Un altro campo su cui sarebbe un peccato impigrirsi è quello dei rapporti. Si possono creare macchine che con pochi click, mentre sono da solo nella mia camera, mi diano tante informazioni anche nuove o altrimenti per me irraggiungibili. Ma mettersi assieme ad altri è importante. Quanti uomini, con passioni e obiettivi comuni ma con angolature personali e professionali molto diverse, si sono messi insieme nel corso della storia con lo scopo di tentare nuove strade! Uomini che, comunicando tra loro, hanno portato avanti scoperte scientifiche, risultati politici ed educativi che hanno rivoluzionato la storia dell’umanità! La cura di coltivare i rapporti che aiutino in tali percorsi non si può perdere perché si pensa che, nell’immediato, l’investimento di tempo ed energie sia sproporzionato rispetto a risultati incerti. Certi rapporti familiari, professionali o di amicizia, che sembravano apparentemente inefficaci, hanno poi avuto come effetto collaterale grandi balzi in avanti dell’umanità. Ci sono compagnie umane che hanno sviluppato nuovi percorsi, associando liberamente idee, pensieri ed emozioni.
Emerge con forza una domanda: cosa è dunque pertinenza esclusiva dell’uomo? In che cosa non sarà mai sostituito da una macchina? Il significato, lo scopo, la coscienza, le emozioni, il legame tra campi finora ritenuti separati e il senso morale. L’arte dell’insegnamento, in un web costellato di informazioni, ormai deve puntare meno a far memorizzare informazioni che sono comunque a portata di mano e più a spronare quelle domande che aiutino a scoprire dei nessi. Una macchina può offrire strumenti stupendi per insegnare, ma non potrà mai essere lei stessa ad educare perché educa solo chi guarda lo studente nella sua interezza e si interessa alla sua persona. Anche perché soltanto un docente vivo, e mai una macchina, potrà comunicare le proprie passioni. Si segue un’altra persona, non una macchina.
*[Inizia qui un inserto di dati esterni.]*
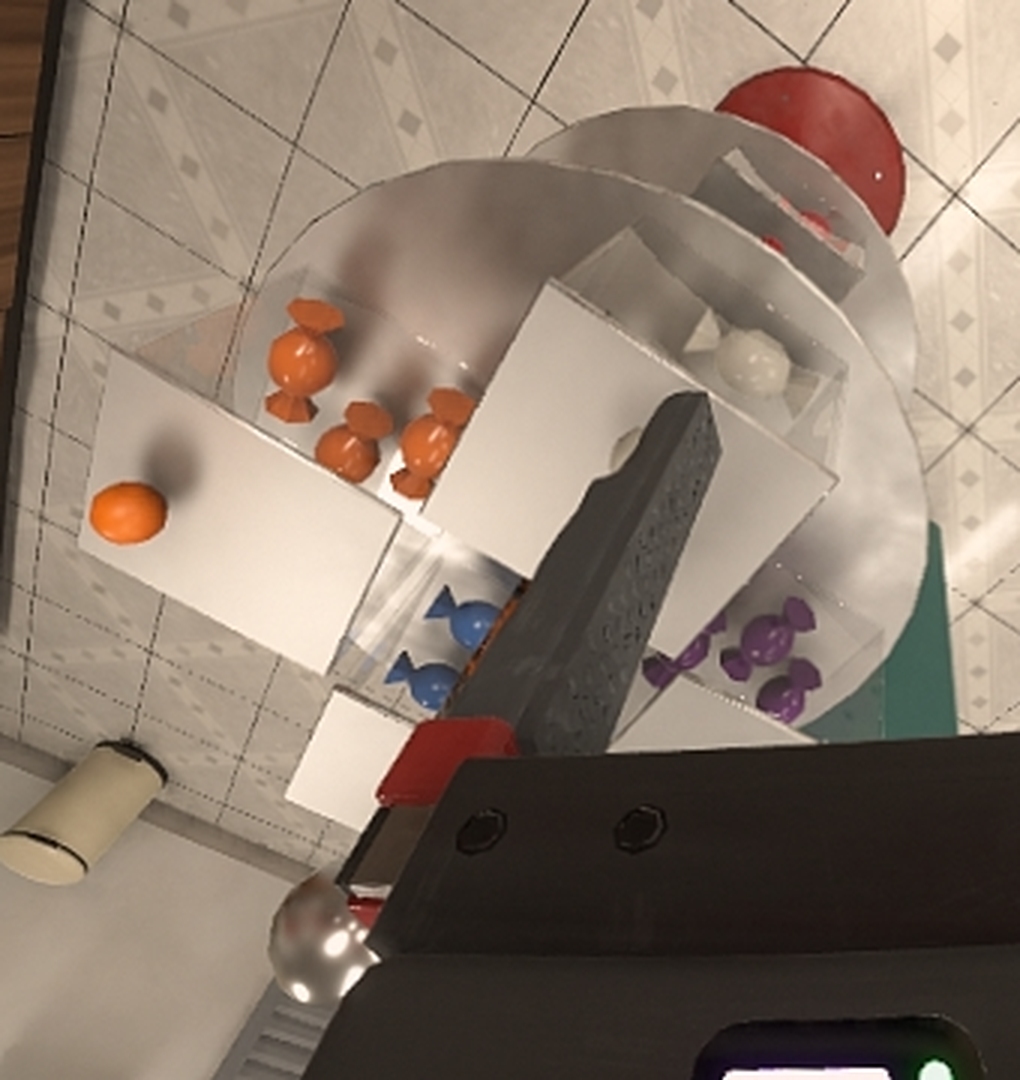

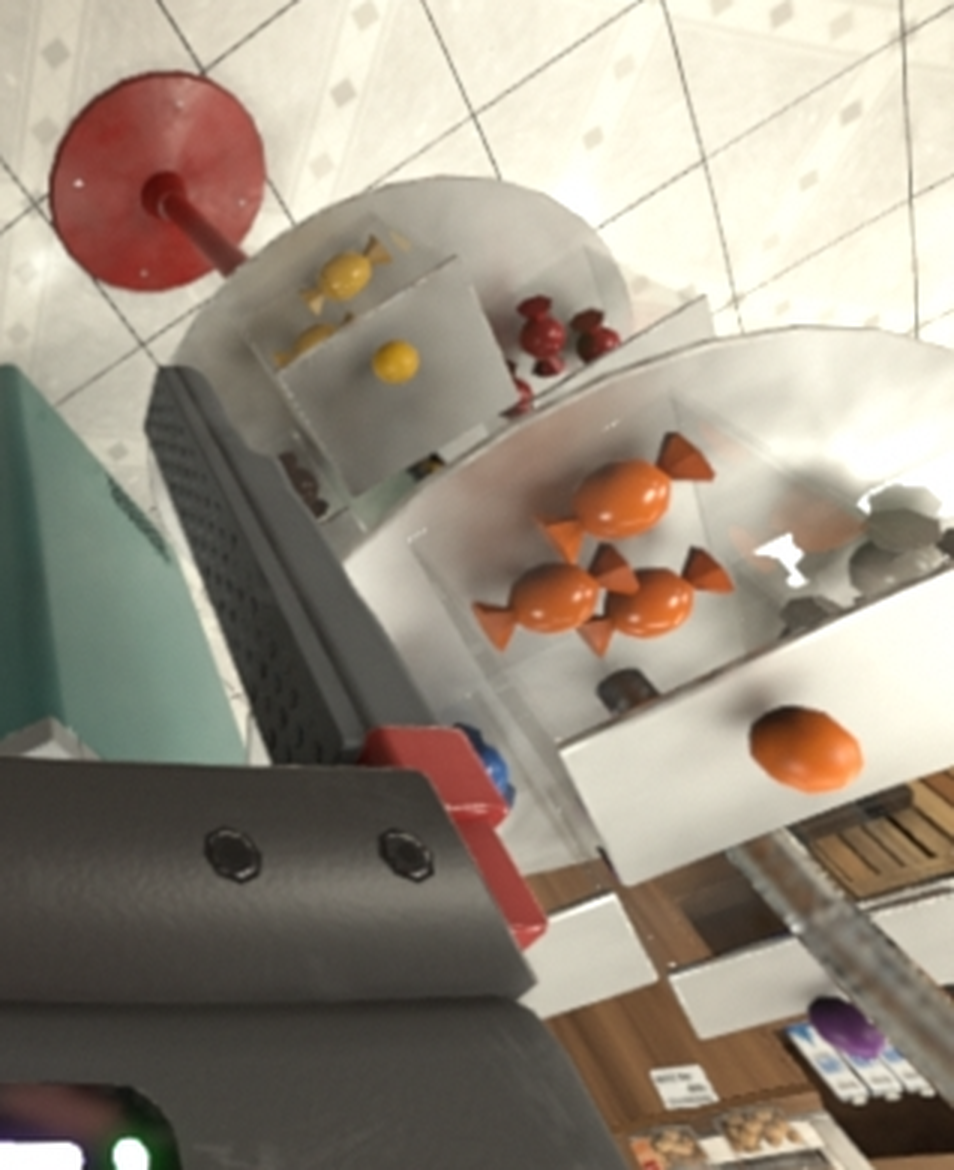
Emerge con forza una domanda: cosa è pertinenza esclusiva dell’uomo?
Una macchina non ti può insegnare ad accettare la complessità, a risolvere dilemmi e a vedere nei conflitti delle occasioni di crescita. La capacità di riflettere sulla propria esperienza e di chiederci da dove veniamo e dove andremo non sarà mai raggiunta da una macchina. La comunicazione empatica e la collaborazione in un gioco di squadra chiedono di conoscere i punti di forza e di interesse dell’altro. La capacità di sintesi, di ampiezza di visione e di drammaticità è propria della ragione umana. Macchine più potenti richiedono persone più potenti come capacità di coscienza dello scopo, come capacità di pensiero in senso ampio e come capacità di volere e di ascolto dei propri e altrui desideri profondi. Così saremo noi a usare le macchine invece di essere loro a utilizzare noi.